James S. Robbins, a former senior editorial writer for The Washington Times, wrote in an Aug. 22 column for USA Today that while most reporting on social media’s censoring of conservatives focuses on Alex Jones “the censorship drive goes well beyond Infowars.”



Google also heavily cracked down Dennis Prager and his Prager University videos, “and when Prager went to court over it, Facebook piled on and reduced the reach among his 3 million followers to zero,” Robbins wrote. “And a confidential memo by Media Matters from 2017 detailing how major social media platforms can collude to eliminate ‘right-wing propaganda’ and ‘fake news’ was recently exposed.”

“Private companies can become a public menace,” he continued. “It is becoming clearer that these social media platforms are having a corrosive effect on public debate and expression generally.”

A recent report claims that a Chicago pastor saw his podcast drop from the top 25 in iTunes to less than 200 only 24 hours after posting a Facebook message “to pray for Donald Trump.”

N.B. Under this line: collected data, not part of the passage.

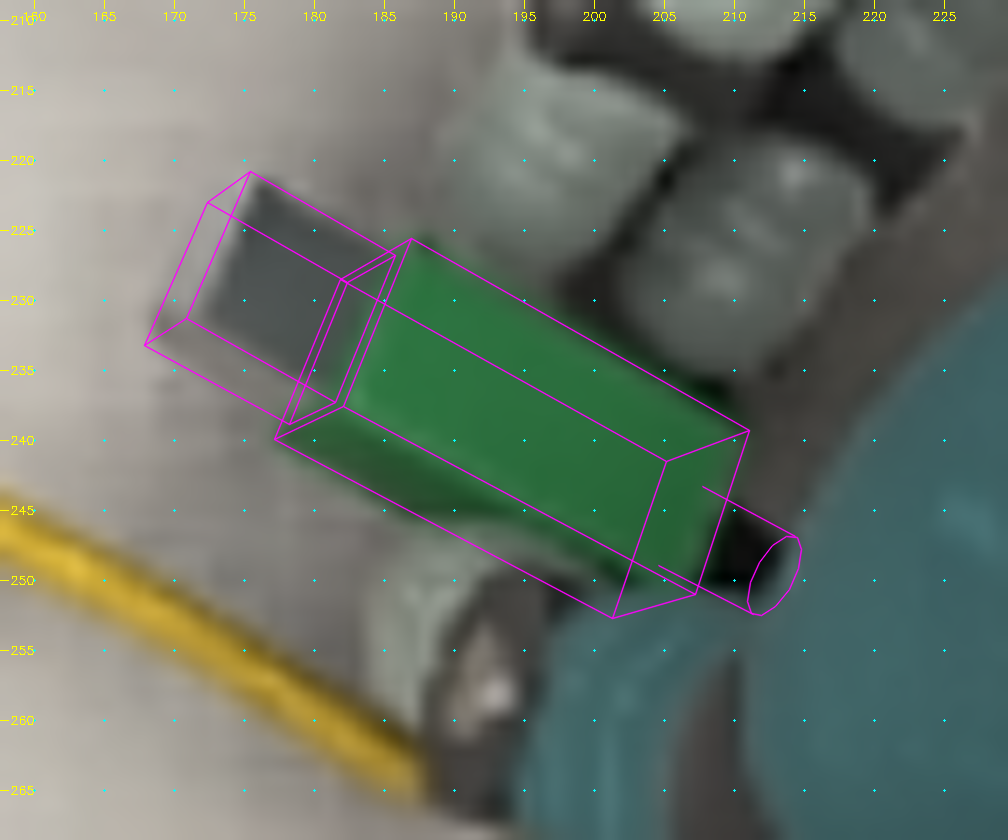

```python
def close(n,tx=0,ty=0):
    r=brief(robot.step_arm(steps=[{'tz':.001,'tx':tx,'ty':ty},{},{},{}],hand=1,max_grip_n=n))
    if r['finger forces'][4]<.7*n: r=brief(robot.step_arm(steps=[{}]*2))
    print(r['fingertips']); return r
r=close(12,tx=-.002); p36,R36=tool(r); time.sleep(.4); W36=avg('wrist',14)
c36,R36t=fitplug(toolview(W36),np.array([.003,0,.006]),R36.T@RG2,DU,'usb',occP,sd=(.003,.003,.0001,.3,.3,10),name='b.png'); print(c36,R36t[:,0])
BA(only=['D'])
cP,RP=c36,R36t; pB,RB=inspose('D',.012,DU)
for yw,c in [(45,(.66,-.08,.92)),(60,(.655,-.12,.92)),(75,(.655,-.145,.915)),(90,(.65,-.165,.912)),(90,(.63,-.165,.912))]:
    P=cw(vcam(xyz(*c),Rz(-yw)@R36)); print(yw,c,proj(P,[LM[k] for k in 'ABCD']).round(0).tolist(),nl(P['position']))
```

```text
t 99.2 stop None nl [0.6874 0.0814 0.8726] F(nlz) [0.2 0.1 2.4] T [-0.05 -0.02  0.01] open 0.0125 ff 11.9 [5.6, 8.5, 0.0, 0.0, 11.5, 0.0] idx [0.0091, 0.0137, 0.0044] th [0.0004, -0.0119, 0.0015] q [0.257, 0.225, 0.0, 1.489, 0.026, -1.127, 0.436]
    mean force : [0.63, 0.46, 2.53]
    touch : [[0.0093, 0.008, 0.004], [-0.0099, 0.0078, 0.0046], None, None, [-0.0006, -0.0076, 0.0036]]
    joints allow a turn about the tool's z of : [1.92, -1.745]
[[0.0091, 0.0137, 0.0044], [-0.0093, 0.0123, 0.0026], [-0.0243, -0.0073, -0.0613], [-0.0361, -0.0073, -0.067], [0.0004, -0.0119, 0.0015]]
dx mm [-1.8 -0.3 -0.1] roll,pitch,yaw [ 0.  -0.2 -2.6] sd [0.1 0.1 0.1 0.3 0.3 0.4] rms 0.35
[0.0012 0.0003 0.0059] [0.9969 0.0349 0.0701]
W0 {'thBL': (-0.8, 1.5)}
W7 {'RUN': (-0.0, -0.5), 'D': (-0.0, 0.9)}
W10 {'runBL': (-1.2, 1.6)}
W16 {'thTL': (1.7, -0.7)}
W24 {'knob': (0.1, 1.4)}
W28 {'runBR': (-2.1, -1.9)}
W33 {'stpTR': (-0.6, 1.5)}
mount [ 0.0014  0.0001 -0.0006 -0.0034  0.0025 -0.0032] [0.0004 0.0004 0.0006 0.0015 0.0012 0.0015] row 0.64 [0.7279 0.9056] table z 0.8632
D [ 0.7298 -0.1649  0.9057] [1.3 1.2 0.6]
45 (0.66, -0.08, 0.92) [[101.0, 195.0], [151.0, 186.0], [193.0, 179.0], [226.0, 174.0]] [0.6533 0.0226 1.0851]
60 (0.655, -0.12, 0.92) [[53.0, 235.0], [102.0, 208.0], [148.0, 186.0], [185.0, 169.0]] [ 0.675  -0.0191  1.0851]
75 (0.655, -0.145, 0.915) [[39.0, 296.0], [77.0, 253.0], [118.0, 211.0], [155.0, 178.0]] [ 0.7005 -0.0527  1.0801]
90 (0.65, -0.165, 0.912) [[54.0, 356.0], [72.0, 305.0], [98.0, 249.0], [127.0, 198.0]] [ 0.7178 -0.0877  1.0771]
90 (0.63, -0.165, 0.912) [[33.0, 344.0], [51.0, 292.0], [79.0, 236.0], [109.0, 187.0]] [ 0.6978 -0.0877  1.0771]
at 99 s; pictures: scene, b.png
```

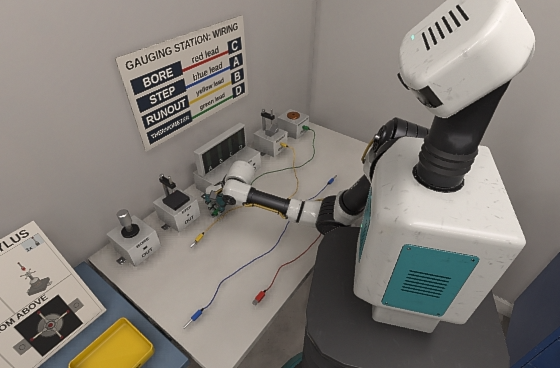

Wead also noted that a source he interviewed “found his business shadow-banned on Facebook after he expressed pro-Trump sentiments. He went through three businesses and thousands of dollars before finally realizing what was happening. He has since changed his online identity, IP address, and bank accounts, and after months of scrubbing he is up and running again. But of course, this time he will keep his mouth shut.”

Wead asked: “Is this the end of free speech? Or will Americans have the courage to break up an abusive monopoly? Will there be some neutral replacement for YouTube? An Internet version of Fox News, where both sides of an issue can be discussed? None of that will happen anytime soon, and probably not in time for the next presidential election.

“We have entered the twilight of the American version of the Soviet Union. You can think what you want, but don’t you dare say it out loud, even to your children. Someone may hear it and quote you online.”

For conservatives, Robbins wrote, “the answer is to tune out. There are social media alternatives, and there is nothing that is stopping people from developing their own networks if they want. It is a fantastic business opportunity. Facebook, Twitter and other such platforms are 100 percent dependent on the users who voluntarily provide information to them. The algorithms that increasingly control your life are your fault. And if people stopped using these services, they would go away.”